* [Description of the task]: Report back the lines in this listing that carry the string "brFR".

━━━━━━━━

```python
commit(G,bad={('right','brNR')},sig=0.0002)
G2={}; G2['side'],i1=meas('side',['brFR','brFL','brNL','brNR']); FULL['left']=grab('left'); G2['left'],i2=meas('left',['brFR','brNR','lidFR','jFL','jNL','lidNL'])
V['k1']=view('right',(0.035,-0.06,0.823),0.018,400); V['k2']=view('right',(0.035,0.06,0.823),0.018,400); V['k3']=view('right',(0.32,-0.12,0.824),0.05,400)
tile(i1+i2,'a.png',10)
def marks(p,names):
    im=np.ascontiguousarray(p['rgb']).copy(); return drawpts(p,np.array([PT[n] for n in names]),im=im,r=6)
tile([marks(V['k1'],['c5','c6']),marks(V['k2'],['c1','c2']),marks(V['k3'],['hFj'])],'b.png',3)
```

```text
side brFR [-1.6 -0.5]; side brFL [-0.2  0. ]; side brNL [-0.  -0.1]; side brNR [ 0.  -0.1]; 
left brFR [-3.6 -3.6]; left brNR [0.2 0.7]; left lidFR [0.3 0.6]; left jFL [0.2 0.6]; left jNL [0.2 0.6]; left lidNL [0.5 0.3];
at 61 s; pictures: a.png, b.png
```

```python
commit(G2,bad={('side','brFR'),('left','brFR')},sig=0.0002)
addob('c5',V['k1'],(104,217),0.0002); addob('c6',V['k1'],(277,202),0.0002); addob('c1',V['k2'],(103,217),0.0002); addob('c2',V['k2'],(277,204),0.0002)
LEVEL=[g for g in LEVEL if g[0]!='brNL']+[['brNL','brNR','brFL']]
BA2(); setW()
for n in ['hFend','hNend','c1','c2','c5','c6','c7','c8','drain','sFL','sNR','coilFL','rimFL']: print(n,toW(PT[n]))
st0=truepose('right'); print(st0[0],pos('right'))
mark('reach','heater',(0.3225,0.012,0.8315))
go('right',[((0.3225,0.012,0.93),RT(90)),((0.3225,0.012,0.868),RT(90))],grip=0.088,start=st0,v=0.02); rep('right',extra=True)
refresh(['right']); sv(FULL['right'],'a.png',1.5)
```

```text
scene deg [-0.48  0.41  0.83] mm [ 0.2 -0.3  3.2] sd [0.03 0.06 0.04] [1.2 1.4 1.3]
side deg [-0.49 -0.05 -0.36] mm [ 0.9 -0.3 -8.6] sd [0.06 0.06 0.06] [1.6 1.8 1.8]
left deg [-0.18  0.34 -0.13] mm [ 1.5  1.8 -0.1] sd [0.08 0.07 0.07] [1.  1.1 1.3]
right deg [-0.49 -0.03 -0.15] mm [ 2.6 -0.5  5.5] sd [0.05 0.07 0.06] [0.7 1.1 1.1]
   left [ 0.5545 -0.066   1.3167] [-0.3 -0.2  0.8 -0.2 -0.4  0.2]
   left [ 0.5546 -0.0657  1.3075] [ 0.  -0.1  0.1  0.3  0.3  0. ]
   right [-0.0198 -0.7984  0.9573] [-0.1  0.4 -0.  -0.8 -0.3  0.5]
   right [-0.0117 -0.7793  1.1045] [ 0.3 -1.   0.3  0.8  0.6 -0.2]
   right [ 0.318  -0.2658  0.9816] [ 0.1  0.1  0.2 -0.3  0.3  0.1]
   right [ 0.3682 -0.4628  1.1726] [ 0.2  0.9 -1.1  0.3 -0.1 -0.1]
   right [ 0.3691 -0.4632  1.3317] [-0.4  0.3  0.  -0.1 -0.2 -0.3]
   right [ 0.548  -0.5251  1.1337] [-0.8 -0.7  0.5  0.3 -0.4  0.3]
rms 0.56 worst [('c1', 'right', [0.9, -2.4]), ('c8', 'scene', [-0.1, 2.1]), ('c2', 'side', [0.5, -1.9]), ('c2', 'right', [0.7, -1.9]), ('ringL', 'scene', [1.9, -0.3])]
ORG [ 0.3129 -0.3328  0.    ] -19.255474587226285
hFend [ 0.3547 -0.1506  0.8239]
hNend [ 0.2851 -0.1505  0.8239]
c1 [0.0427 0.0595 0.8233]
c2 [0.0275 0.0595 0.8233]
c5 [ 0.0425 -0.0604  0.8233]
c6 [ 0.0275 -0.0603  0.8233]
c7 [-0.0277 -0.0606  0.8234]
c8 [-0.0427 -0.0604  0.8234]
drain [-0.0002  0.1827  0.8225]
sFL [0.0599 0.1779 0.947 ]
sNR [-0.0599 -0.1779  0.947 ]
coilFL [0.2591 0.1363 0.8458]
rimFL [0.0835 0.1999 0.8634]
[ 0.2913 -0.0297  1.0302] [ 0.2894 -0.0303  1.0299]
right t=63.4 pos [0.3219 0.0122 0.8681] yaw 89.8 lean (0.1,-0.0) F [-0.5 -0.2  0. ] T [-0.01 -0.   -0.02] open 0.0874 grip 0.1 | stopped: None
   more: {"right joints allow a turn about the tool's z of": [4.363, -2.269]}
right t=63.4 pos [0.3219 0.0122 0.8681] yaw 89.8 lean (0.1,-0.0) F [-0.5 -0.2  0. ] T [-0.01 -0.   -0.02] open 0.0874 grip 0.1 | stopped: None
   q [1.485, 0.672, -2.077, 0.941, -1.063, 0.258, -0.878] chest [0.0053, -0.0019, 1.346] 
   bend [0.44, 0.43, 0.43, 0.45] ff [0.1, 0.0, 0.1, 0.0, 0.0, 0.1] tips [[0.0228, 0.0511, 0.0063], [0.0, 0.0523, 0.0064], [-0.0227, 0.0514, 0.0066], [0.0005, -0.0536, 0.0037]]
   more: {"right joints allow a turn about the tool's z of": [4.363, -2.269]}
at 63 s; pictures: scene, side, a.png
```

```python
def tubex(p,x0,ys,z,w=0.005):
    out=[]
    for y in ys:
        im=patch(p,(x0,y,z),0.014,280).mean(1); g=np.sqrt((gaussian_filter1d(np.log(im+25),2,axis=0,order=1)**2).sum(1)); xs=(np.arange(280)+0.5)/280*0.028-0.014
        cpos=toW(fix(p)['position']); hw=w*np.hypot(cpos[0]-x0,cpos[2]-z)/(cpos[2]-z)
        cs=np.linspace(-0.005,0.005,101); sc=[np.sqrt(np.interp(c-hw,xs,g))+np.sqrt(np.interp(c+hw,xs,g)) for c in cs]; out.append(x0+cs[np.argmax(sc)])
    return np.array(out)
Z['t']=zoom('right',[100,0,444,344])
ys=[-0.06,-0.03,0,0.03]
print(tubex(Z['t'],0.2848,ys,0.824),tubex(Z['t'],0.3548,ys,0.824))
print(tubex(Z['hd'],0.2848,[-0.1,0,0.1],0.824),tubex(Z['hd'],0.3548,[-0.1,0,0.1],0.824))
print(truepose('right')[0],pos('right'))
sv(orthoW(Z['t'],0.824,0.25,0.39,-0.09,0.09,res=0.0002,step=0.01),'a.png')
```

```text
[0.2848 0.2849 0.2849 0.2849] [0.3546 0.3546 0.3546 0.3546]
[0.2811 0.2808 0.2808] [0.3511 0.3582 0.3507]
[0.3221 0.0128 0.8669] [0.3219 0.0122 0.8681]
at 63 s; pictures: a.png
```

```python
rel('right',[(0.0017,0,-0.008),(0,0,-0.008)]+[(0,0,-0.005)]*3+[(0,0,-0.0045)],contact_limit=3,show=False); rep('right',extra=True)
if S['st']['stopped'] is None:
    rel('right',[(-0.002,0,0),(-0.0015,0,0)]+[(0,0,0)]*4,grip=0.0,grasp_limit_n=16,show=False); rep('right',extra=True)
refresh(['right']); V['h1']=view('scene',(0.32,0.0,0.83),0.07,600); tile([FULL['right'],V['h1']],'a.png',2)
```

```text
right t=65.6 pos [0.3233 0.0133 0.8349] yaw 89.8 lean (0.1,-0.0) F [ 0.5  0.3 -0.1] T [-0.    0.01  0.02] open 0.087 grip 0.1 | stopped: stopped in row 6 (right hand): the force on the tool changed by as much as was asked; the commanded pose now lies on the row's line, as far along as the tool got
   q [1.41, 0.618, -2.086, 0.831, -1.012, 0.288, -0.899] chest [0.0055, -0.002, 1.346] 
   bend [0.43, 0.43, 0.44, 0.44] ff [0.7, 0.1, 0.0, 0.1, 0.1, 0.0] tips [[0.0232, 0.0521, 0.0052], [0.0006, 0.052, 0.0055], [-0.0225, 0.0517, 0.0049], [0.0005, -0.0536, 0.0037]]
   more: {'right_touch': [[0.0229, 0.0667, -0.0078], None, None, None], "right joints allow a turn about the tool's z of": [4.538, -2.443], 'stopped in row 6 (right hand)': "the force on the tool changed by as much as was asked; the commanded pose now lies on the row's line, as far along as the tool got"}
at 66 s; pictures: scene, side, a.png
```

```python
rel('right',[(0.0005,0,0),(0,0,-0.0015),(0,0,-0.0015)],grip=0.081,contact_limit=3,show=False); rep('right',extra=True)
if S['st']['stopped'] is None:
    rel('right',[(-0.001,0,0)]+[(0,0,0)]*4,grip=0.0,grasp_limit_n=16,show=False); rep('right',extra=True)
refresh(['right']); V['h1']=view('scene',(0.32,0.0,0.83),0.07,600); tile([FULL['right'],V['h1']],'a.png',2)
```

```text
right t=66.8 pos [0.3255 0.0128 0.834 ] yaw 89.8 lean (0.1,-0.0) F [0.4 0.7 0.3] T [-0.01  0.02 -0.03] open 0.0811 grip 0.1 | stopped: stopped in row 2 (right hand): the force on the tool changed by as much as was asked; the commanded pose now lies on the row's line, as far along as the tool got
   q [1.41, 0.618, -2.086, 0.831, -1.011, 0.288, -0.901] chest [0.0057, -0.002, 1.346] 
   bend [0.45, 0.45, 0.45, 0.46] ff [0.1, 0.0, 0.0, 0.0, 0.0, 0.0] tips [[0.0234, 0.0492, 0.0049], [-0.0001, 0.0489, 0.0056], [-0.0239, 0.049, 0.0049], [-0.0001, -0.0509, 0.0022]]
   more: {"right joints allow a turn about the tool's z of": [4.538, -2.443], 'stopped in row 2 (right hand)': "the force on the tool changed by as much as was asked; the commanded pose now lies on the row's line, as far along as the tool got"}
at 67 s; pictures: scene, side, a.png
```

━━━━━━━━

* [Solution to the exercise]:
G2={}; G2['side'],i1=meas('side',['brFR','brFL','brNL','brNR']); FULL['left']=grab('left'); G2['left'],i2=meas('left',['brFR','brNR','lidFR','jFL','jNL','lidNL'])
side brFR [-1.6 -0.5]; side brFL [-0.2  0. ]; side brNL [-0.  -0.1]; side brNR [ 0.  -0.1]; 
left brFR [-3.6 -3.6]; left brNR [0.2 0.7]; left lidFR [0.3 0.6]; left jFL [0.2 0.6]; left jNL [0.2 0.6]; left lidNL [0.5 0.3];
commit(G2,bad={('side','brFR'),('left','brFR')},sig=0.0002)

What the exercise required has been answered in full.